That clay imagery, right at the start, that's gold!
"From what you are / from what we did," rhythmic flare, and a good follow up from previous lines.
"You ruined everything for me," is a good break. It's breaking up the backstory at the same time as breaking up the rhythmic structure. Again, super fly.
"Couldn't you tell I was calling out for help?" I sure couldn't tell, mr. Narrator, sir.
Narrator needs lady friend so she can be happy? very confused.
Maybe instead of, "and yes," you just say, "Yes / I should know."
Instead of, "That cheating is bad," maybe just "Cheating is bad," cause that would flow rhythmically into the next line well.
I enjoyed the way you said, "Cheating / is / not / okay."
This narrator be petty, and you show that well!
Now, I'm usually against curse words, but I loved its spared use in this poem.
Overall, the greatest strength is the use of line breaks.
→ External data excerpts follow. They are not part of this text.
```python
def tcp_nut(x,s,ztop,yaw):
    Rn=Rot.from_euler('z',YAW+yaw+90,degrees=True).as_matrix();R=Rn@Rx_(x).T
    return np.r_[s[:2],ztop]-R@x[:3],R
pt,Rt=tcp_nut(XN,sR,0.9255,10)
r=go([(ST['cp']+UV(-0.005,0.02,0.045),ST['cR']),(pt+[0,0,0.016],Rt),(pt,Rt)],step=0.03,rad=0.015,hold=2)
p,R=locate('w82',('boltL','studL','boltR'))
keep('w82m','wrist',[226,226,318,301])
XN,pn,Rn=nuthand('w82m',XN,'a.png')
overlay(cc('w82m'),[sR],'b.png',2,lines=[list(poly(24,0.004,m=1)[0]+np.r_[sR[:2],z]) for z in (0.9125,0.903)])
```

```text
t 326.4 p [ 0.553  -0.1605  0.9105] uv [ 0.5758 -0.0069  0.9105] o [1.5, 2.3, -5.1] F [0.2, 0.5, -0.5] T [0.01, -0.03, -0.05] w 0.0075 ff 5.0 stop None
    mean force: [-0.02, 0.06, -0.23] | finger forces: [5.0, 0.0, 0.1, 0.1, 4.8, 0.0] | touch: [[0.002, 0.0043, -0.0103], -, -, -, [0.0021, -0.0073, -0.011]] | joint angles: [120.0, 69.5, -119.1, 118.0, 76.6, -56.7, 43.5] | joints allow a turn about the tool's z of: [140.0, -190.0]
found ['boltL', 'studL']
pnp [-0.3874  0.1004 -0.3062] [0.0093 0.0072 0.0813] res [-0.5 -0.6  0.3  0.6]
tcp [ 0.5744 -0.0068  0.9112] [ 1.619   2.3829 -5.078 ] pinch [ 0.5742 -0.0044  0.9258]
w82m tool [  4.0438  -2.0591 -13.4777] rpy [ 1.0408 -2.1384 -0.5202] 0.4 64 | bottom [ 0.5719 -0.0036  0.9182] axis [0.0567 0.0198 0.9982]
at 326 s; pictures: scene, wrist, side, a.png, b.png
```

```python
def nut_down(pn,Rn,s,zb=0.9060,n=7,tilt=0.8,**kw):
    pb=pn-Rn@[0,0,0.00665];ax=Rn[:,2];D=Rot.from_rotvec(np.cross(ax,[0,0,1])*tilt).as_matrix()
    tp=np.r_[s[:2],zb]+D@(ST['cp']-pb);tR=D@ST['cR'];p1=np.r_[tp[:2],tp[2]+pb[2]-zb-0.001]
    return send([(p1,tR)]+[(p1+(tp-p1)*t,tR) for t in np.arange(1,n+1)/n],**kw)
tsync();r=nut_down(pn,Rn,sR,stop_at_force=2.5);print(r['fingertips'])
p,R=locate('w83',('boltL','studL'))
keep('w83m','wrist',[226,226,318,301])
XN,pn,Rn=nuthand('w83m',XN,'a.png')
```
I completely get what you're trying to say. Some say clarity is bad, I say, "Why'd the artist write something people don't understand." That is to say, I like clarity. Greatest weakness, outside of lack of punctuation, and it's not really a weakness, but I would like to see some more imagery. That said, I'd have no idea where I'd put it, so I'll just move on.
Rating: 9/10. I liked a lot of things about this poem, but lack of punctuation, and not every poem needs a lot of deep meaning, but I can't rate it above guys like poe, and frost. I would, however, gladly group this work with theirs. So... yeah! Good job!